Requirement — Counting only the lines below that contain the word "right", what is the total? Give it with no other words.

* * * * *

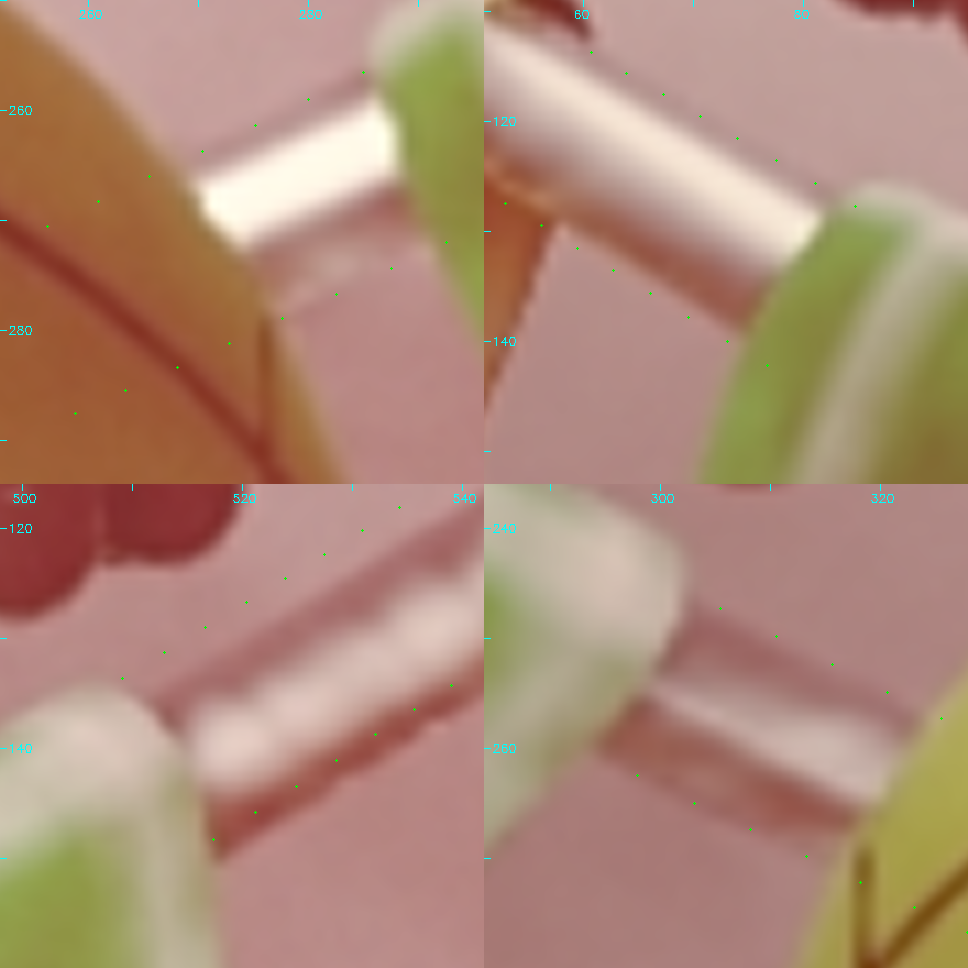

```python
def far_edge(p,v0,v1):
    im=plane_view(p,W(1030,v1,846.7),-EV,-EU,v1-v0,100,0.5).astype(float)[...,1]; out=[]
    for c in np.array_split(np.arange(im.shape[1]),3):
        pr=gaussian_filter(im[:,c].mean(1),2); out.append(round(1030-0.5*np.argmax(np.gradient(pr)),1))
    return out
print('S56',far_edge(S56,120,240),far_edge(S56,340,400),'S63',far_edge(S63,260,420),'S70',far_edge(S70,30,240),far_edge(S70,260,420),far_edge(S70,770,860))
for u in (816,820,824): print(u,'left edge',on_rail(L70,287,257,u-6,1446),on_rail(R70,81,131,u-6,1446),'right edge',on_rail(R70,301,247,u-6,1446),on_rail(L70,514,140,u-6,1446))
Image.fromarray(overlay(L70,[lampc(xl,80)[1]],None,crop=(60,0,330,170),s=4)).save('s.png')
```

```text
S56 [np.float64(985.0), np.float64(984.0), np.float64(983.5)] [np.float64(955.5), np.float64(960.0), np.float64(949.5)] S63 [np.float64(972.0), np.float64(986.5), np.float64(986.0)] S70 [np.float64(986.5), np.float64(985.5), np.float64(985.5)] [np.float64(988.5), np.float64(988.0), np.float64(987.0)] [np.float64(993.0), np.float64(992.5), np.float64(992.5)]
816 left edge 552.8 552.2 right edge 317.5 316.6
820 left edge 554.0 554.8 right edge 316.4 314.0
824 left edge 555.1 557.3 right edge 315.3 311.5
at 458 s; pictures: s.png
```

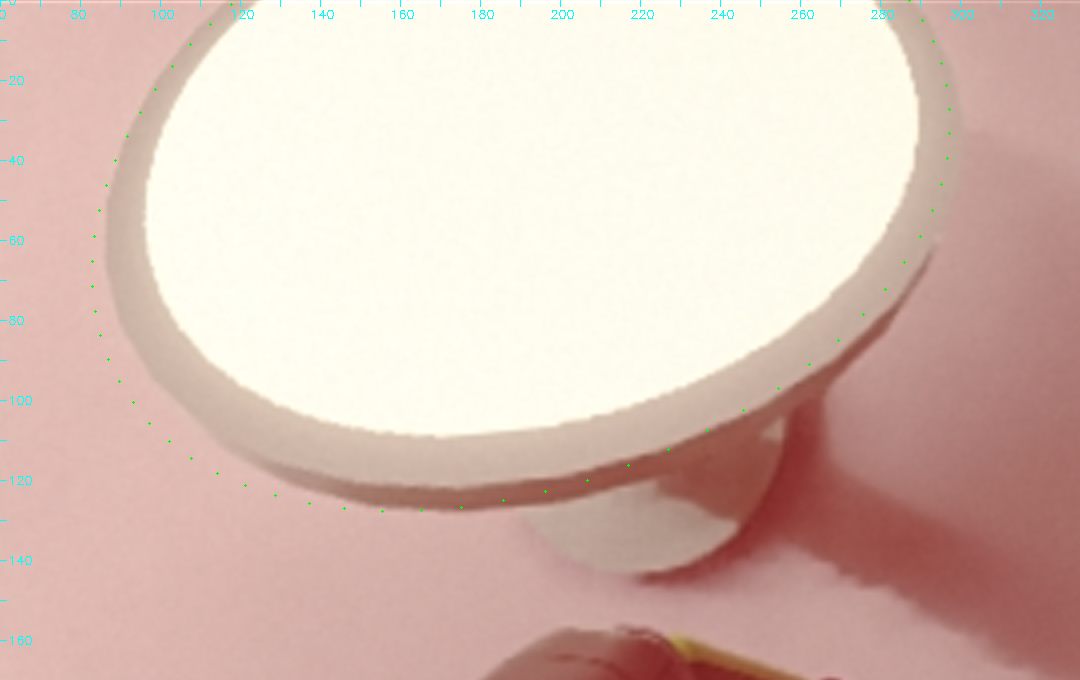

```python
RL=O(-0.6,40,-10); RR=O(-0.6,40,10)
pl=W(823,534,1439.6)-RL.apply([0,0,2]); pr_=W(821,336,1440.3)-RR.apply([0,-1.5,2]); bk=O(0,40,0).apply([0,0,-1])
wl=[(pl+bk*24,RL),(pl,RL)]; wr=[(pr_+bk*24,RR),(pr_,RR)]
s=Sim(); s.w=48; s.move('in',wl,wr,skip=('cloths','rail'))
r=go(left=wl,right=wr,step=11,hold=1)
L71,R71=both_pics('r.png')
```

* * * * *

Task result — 5